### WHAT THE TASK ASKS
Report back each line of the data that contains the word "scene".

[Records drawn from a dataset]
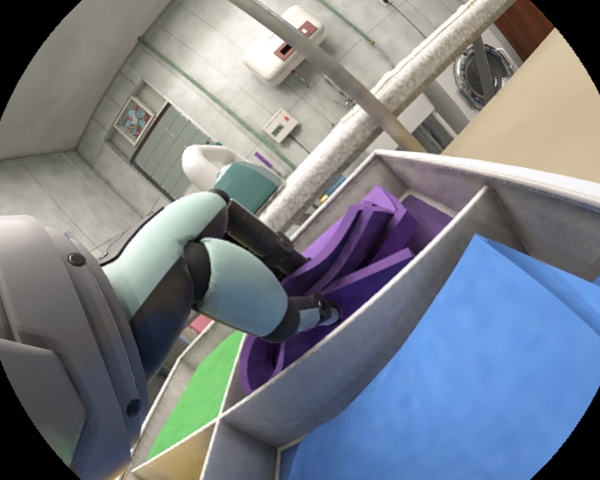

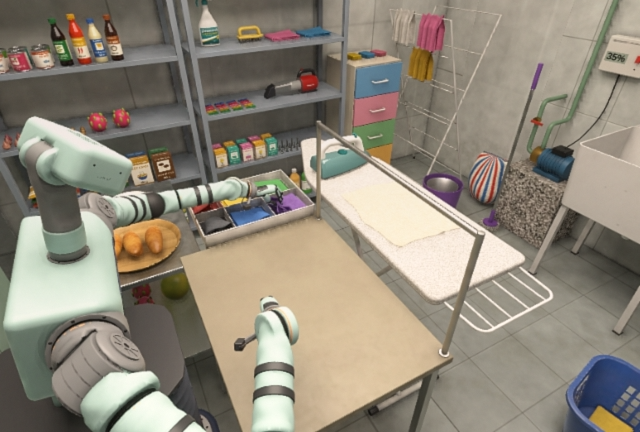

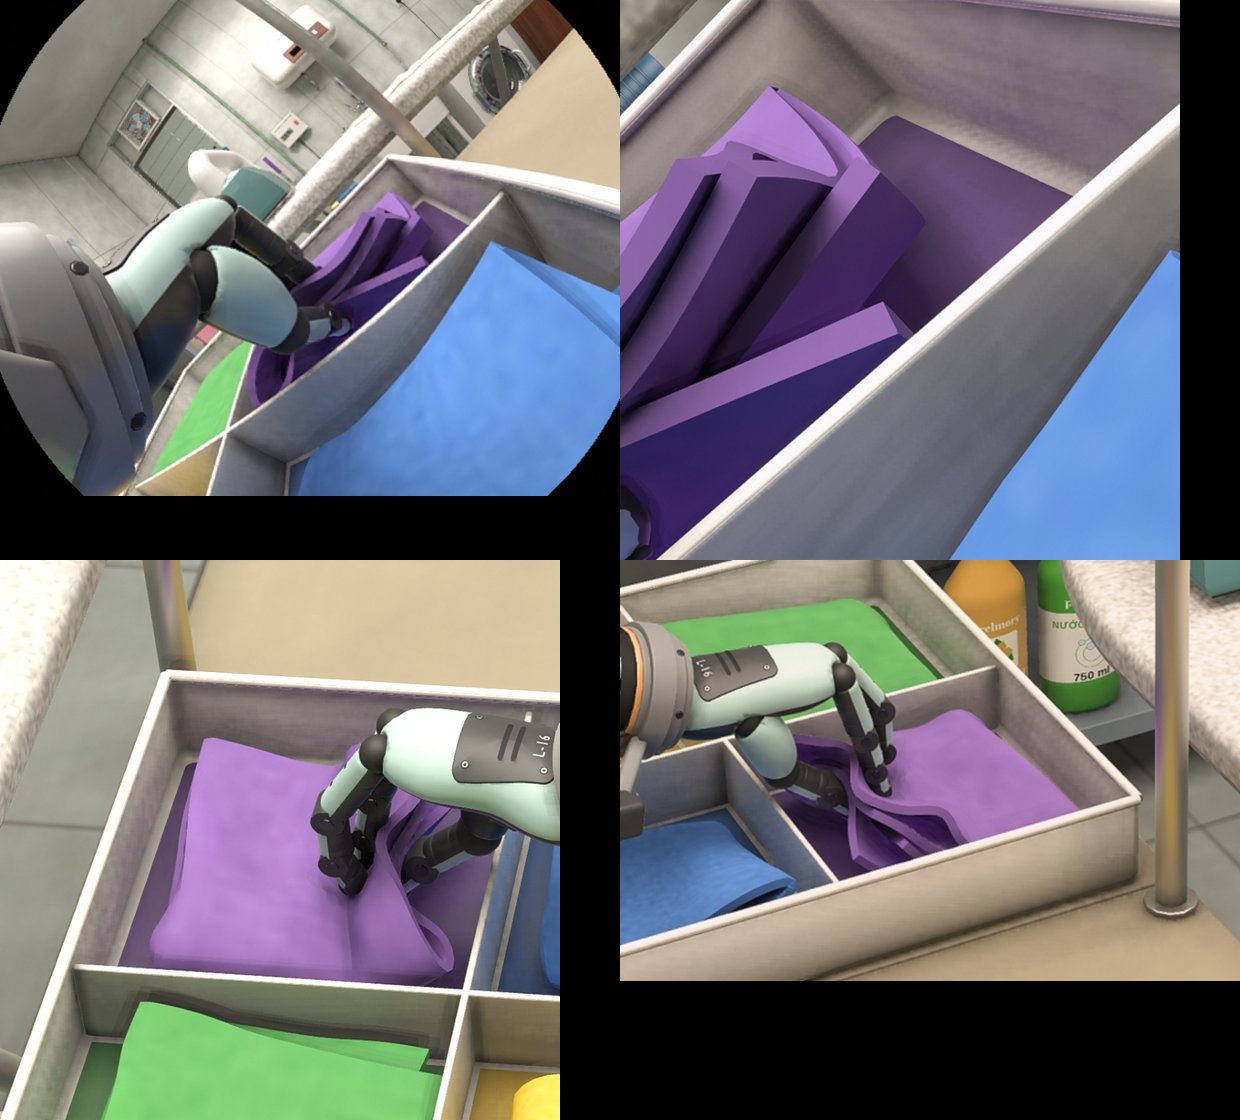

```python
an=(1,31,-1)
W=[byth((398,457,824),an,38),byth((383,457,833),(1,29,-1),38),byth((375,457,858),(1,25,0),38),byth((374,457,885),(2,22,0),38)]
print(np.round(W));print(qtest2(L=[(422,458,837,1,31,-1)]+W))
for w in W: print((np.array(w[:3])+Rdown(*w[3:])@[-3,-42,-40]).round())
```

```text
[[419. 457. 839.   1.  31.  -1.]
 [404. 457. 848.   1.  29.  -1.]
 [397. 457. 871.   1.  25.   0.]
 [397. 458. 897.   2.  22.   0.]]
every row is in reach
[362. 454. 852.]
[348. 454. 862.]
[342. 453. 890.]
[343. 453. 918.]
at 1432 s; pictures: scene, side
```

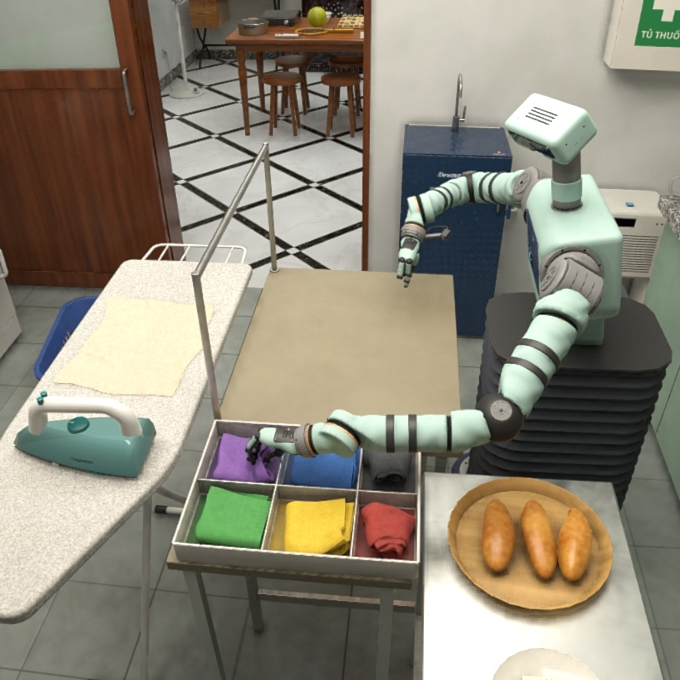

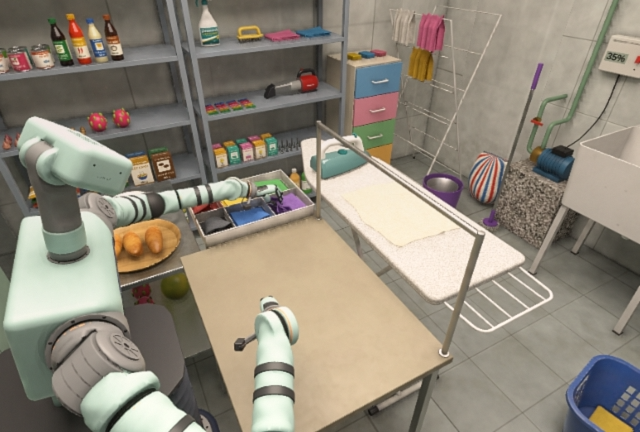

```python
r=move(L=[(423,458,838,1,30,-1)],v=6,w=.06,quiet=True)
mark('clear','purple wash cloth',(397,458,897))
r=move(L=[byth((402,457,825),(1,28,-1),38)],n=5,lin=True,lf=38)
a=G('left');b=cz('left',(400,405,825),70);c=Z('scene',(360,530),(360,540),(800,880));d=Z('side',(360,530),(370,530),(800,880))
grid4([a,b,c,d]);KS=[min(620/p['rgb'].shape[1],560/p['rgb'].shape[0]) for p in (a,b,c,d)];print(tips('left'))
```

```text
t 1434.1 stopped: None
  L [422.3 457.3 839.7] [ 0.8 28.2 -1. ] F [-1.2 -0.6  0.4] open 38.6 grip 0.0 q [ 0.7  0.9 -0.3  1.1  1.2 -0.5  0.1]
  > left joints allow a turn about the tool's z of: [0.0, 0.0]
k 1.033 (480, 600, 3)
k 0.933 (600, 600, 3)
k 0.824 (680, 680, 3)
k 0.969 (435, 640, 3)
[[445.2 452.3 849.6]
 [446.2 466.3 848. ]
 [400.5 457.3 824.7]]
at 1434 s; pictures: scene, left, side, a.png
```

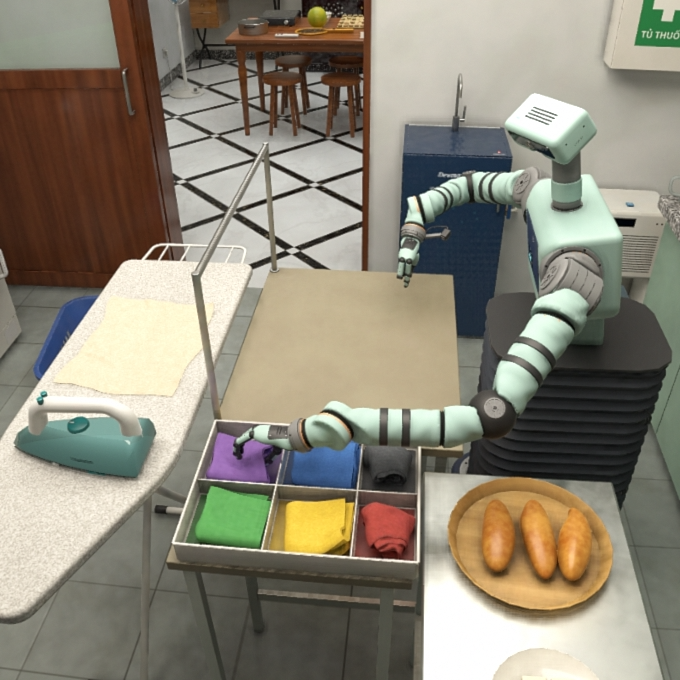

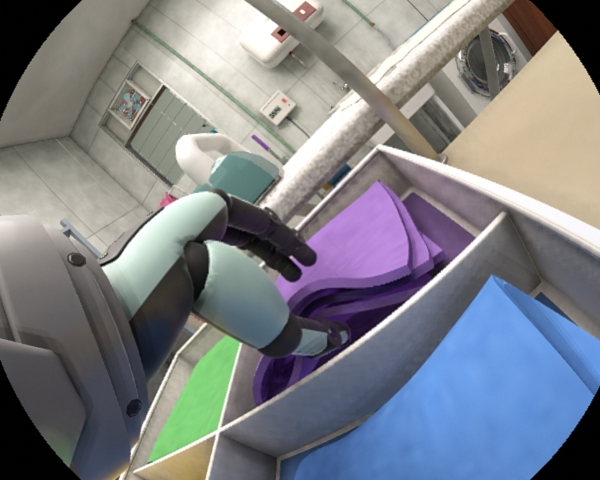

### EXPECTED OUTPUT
at 1432 s; pictures: scene, side
a=G('left');b=cz('left',(400,405,825),70);c=Z('scene',(360,530),(360,540),(800,880));d=Z('side',(360,530),(370,530),(800,880))
at 1434 s; pictures: scene, left, side, a.png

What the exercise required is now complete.